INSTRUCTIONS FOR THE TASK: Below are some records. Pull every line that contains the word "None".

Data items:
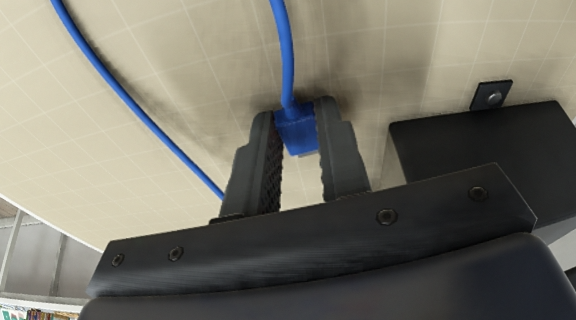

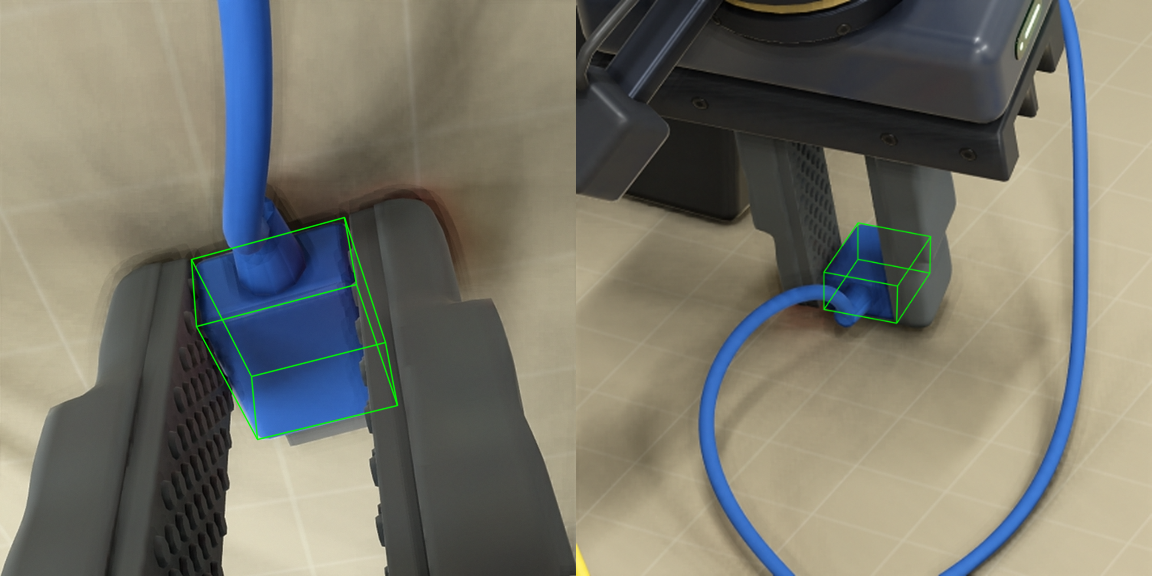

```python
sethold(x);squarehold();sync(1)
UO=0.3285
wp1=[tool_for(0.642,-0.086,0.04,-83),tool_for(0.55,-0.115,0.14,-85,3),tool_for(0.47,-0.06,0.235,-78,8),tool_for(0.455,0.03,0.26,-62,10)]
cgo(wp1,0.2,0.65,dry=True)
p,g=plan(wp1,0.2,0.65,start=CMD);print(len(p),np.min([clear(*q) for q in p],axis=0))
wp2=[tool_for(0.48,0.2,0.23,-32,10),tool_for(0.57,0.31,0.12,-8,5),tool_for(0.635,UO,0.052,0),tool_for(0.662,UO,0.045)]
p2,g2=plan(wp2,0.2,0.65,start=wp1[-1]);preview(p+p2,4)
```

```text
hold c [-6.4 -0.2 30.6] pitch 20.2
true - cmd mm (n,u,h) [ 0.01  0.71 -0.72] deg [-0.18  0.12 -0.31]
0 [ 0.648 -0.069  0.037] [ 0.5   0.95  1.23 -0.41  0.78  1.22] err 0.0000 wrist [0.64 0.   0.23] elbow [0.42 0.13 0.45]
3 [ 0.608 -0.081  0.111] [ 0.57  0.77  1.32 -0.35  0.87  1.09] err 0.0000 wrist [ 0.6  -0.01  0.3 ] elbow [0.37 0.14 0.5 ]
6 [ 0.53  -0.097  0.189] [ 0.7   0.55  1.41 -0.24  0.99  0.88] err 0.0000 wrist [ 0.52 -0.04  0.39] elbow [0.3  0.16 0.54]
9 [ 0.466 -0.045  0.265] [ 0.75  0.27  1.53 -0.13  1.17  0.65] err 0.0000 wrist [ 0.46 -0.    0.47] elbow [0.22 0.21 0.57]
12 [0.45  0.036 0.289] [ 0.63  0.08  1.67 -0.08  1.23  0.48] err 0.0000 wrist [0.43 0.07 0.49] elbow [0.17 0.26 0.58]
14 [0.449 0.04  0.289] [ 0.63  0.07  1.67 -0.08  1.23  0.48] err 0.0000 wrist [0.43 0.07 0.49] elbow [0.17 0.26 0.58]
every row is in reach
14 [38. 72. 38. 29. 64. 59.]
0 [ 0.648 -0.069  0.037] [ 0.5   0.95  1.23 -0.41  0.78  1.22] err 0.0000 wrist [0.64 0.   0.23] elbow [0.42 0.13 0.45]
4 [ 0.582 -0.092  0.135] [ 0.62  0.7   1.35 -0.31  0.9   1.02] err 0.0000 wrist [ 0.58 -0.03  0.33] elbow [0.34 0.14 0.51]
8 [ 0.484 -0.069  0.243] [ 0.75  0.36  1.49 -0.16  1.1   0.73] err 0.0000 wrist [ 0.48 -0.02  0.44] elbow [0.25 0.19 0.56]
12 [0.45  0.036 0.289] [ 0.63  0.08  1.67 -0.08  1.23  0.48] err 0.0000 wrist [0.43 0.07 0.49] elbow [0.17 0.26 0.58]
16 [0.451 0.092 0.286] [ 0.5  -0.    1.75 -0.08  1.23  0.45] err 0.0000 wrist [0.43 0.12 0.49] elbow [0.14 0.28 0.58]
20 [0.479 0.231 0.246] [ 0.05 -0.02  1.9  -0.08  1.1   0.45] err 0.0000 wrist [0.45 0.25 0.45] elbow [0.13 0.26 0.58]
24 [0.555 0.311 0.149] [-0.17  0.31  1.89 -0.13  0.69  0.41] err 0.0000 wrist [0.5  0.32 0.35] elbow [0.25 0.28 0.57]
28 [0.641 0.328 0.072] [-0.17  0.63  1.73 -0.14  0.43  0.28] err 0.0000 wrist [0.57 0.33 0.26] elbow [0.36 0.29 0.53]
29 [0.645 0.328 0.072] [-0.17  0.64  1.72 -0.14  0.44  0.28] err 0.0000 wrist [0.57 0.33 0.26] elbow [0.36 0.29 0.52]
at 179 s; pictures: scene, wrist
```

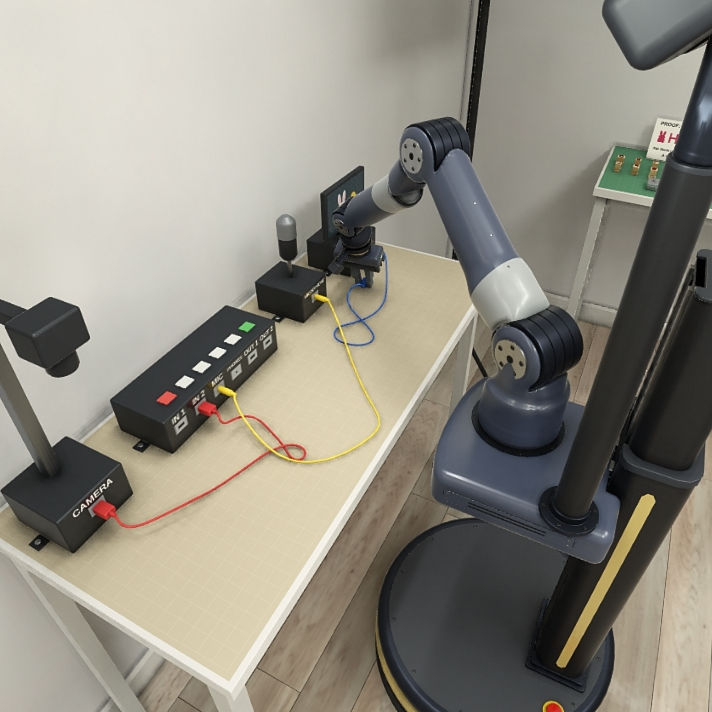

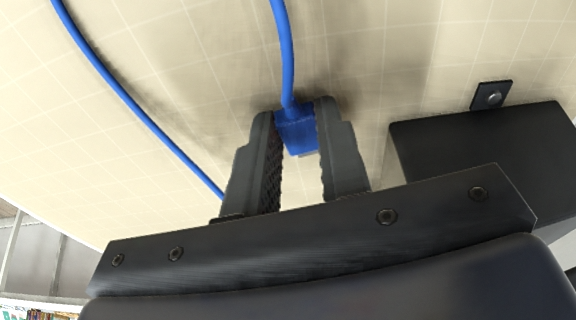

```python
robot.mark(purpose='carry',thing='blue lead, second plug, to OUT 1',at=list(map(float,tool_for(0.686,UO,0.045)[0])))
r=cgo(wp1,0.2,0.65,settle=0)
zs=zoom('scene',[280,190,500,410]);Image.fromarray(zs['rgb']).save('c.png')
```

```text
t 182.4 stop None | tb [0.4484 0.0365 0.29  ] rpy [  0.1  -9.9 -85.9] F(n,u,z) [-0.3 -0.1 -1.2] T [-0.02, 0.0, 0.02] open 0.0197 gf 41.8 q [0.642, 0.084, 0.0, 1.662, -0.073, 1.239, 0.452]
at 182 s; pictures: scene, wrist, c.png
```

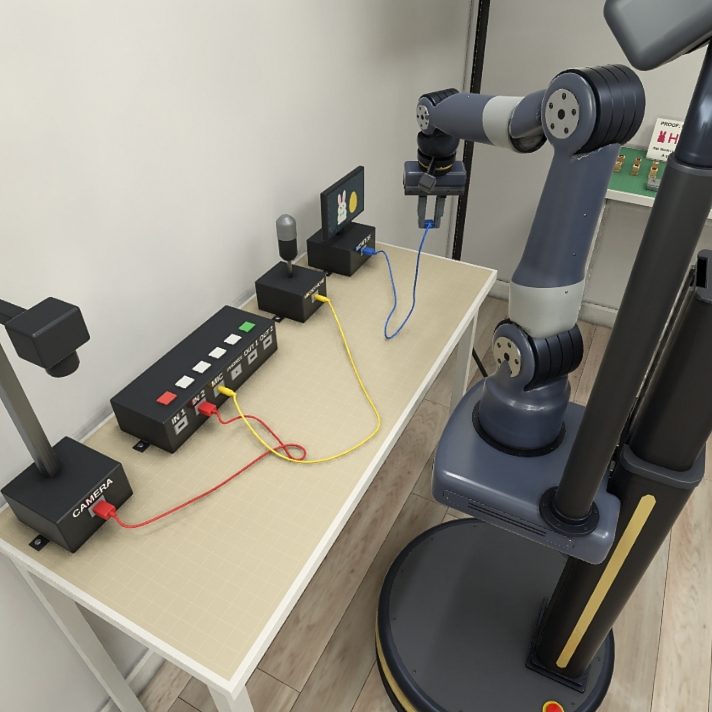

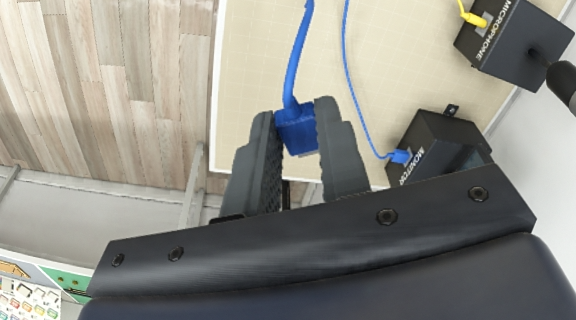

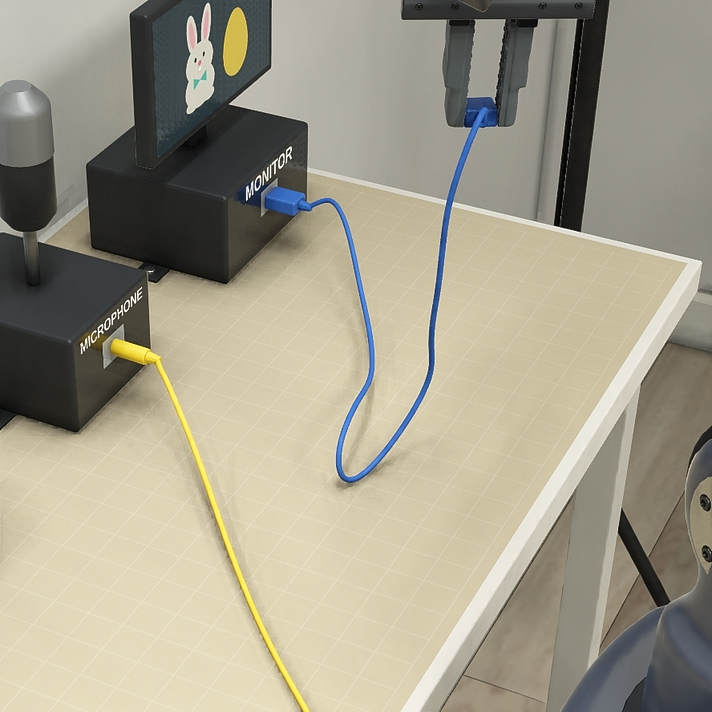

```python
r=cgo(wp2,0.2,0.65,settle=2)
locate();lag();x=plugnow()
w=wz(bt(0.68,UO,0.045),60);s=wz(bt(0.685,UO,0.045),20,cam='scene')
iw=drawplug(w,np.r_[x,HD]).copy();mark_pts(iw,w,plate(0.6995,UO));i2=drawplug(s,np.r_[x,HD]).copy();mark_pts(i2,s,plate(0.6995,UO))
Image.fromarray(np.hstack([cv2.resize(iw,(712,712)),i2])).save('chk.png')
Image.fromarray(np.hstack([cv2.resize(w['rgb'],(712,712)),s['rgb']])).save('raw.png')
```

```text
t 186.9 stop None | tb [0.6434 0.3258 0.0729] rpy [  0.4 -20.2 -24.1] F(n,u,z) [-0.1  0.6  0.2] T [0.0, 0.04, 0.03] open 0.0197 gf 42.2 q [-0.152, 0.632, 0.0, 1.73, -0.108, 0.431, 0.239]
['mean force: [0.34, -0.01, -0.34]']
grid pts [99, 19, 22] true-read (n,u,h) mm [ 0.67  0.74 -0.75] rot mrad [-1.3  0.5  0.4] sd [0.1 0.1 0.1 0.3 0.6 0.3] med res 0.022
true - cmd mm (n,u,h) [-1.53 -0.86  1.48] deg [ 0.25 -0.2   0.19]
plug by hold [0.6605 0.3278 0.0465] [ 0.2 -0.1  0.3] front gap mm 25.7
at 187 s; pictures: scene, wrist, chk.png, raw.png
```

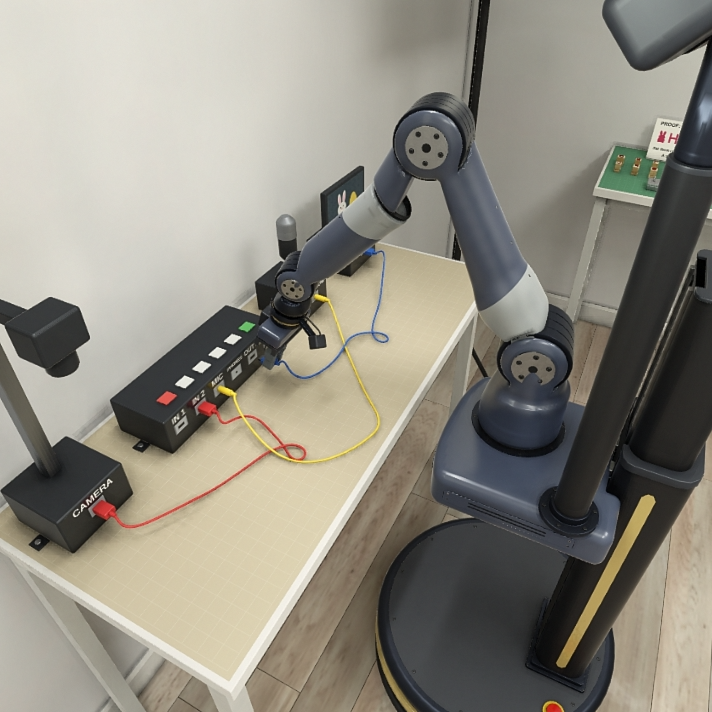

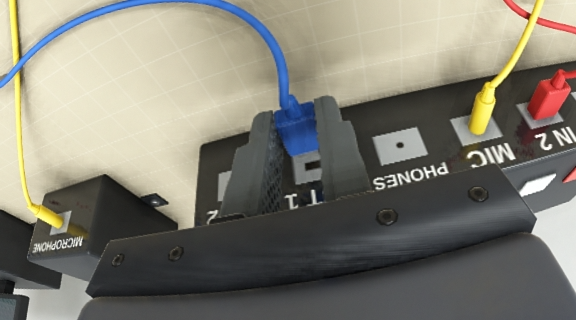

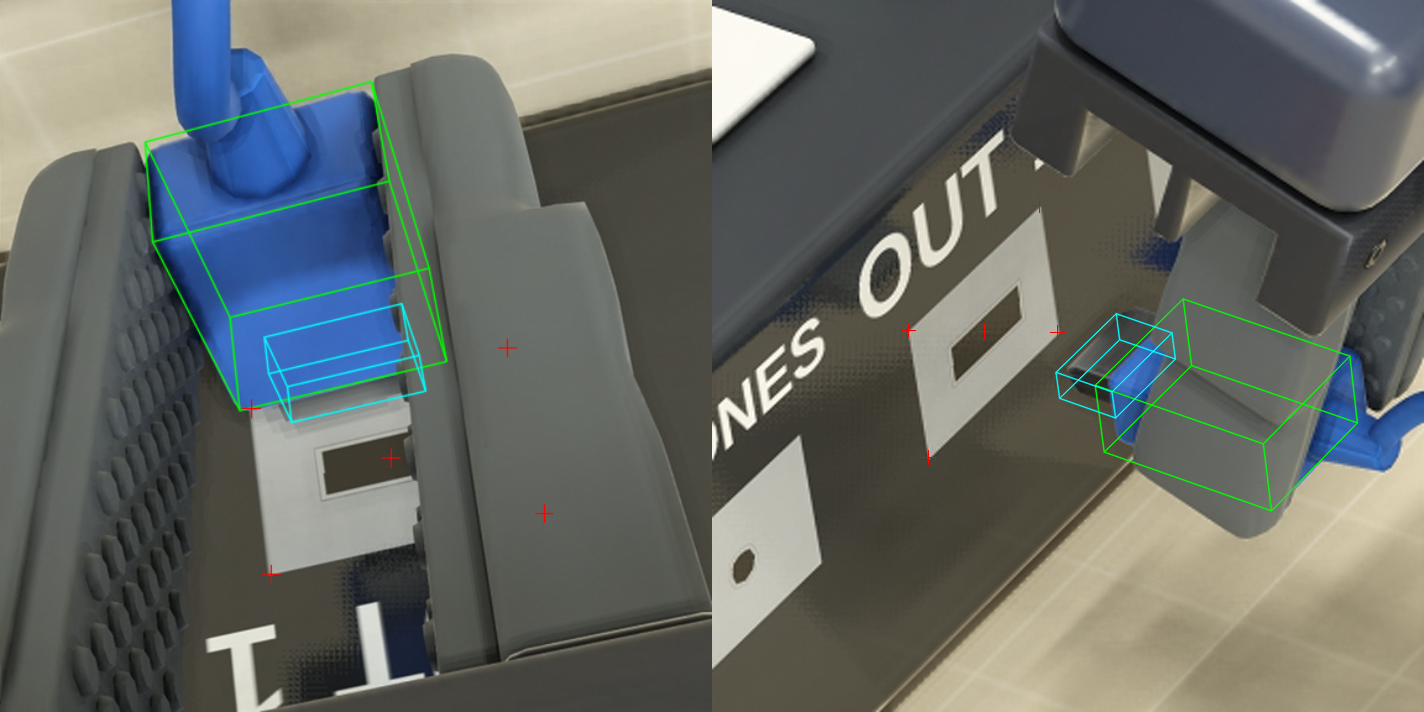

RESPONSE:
t 182.4 stop None | tb [0.4484 0.0365 0.29  ] rpy [  0.1  -9.9 -85.9] F(n,u,z) [-0.3 -0.1 -1.2] T [-0.02, 0.0, 0.02] open 0.0197 gf 41.8 q [0.642, 0.084, 0.0, 1.662, -0.073, 1.239, 0.452]
t 186.9 stop None | tb [0.6434 0.3258 0.0729] rpy [  0.4 -20.2 -24.1] F(n,u,z) [-0.1  0.6  0.2] T [0.0, 0.04, 0.03] open 0.0197 gf 42.2 q [-0.152, 0.632, 0.0, 1.73, -0.108, 0.431, 0.239]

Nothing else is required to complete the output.